To be both creator and creation and for it to feel glorious and then suddenly, horrifically wrong solely because the world tells you it is so--ouch.
Del Toro's adaptation hit me like a lightning bolt (ha ha. Ha haaa). It's an adaptation and an interpretation, not wholly faithful to the book, but who wants that, really? Because it kept the soul of the book. It centered the sacredness of being, the sacredness of monstrous differences and of the ways in which our bodies betray us and we seek to correct it--through the violence of creation, of self-love, of self-hatred, of communion with nature until we no longer exist in our bodies but are instead part and parcel of the mountains and air and trees. (This is one of the reasons I love the outdoors. I don't have to exist as myself--I can dissolve into where and what I'm supposed to be.)
"To you, I am obscene, but to myself, I simply am."

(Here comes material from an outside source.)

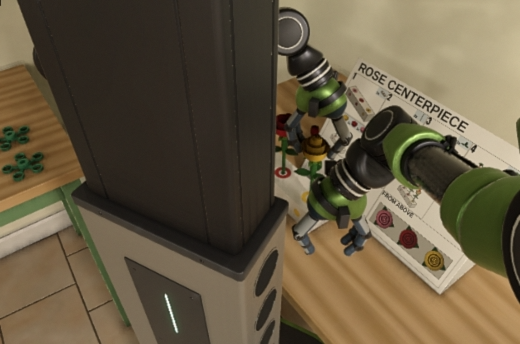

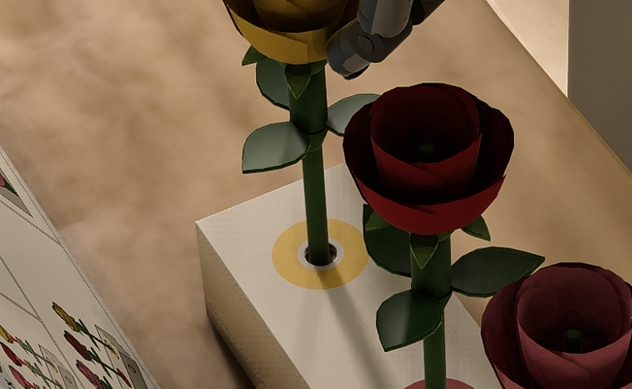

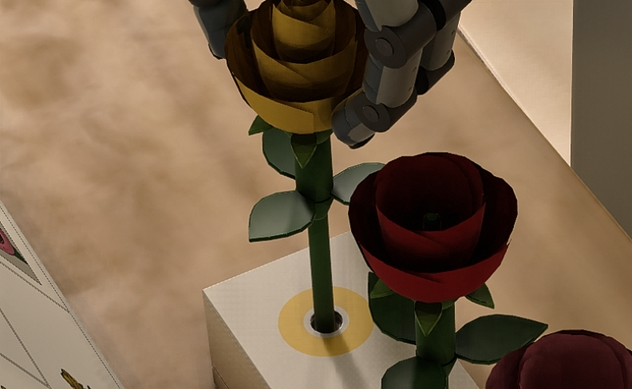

And there, again, I see myself and it feels stupid and self-indulgent (we mustn't do that, ex-Catholic!), but the love I felt for the Creature reading the novel for the first time, the love I feel for this iteration, feels almost like a healing love for myself. All of his scars and wounds feel like my own from a lifetime of traumatizing, serious medical issues. His haphazard construction is still beautiful. Perhaps mine is, too, even though it's not what I wish it was.
I am not in a space where I can get to where I dream of being. It isn't safe. I don't believe I'm a coward for placing peace and safety above everything else, although I feel like one sometimes. But I've always had to find ways to protect peace, whatever that means. I've experienced so much trauma. I don't know if I have the space for even more. I am very, very tired and just want to enjoy my life. It's so short and things are so scary right now globally. I want to eke out the joy I can while I can.

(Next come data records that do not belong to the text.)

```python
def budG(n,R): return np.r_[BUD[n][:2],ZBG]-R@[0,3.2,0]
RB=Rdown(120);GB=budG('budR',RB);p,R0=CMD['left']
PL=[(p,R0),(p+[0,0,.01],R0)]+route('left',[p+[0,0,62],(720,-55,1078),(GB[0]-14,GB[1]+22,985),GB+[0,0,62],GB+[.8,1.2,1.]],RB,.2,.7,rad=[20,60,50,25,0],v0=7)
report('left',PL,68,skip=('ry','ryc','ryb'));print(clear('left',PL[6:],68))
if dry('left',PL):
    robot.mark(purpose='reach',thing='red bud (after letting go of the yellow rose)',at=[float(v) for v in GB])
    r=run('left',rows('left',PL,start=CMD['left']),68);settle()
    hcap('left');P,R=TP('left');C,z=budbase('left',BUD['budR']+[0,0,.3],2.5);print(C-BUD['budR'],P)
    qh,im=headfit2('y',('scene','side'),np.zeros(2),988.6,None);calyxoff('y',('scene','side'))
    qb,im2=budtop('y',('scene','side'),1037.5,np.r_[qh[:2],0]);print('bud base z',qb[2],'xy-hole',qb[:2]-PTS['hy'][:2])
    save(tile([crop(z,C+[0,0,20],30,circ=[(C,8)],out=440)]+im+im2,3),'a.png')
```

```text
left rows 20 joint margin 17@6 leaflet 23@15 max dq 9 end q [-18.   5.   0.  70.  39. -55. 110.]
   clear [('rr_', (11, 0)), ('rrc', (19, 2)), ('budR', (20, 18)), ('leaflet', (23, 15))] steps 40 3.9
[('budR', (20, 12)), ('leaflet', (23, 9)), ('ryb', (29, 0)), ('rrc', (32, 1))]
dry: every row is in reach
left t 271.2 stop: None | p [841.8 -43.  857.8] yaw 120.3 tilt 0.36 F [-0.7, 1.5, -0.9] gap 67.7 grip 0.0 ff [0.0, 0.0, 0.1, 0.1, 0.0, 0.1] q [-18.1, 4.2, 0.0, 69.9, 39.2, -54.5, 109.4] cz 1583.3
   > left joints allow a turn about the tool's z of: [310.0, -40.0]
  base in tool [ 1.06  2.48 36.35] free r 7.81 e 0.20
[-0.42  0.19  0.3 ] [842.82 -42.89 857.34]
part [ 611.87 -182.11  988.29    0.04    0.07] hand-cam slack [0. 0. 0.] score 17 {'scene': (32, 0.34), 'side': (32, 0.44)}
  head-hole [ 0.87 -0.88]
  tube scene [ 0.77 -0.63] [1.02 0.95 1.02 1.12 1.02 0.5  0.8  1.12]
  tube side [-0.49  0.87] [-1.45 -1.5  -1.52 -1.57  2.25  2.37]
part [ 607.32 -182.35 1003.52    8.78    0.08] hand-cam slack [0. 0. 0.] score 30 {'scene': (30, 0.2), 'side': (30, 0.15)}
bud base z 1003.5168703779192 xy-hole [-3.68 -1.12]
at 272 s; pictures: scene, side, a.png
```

And personally, my identity is so malleable that making any sort of concrete choice feels unwise in the long run, anyway. "I contradict myself, I contain multitudes, etc etc." Humans should be shapeshifters, really, since that's inherent in our nature: the infinite contained in the finite. That's something I'll take up with my Creator, perhaps. A note to put in the complaint box.
It aches, it's the good, sweet agony that never quite leaves you even though you may leave Catholicism, but it is what it is. We're scarred and sore and beaten and ugly and weathered in the most extreme environment on earth, railing at our forebears and at God and at ourselves. There may be understanding and compassion, and there may not be.
But in the end, my son, what recourse is there but to live?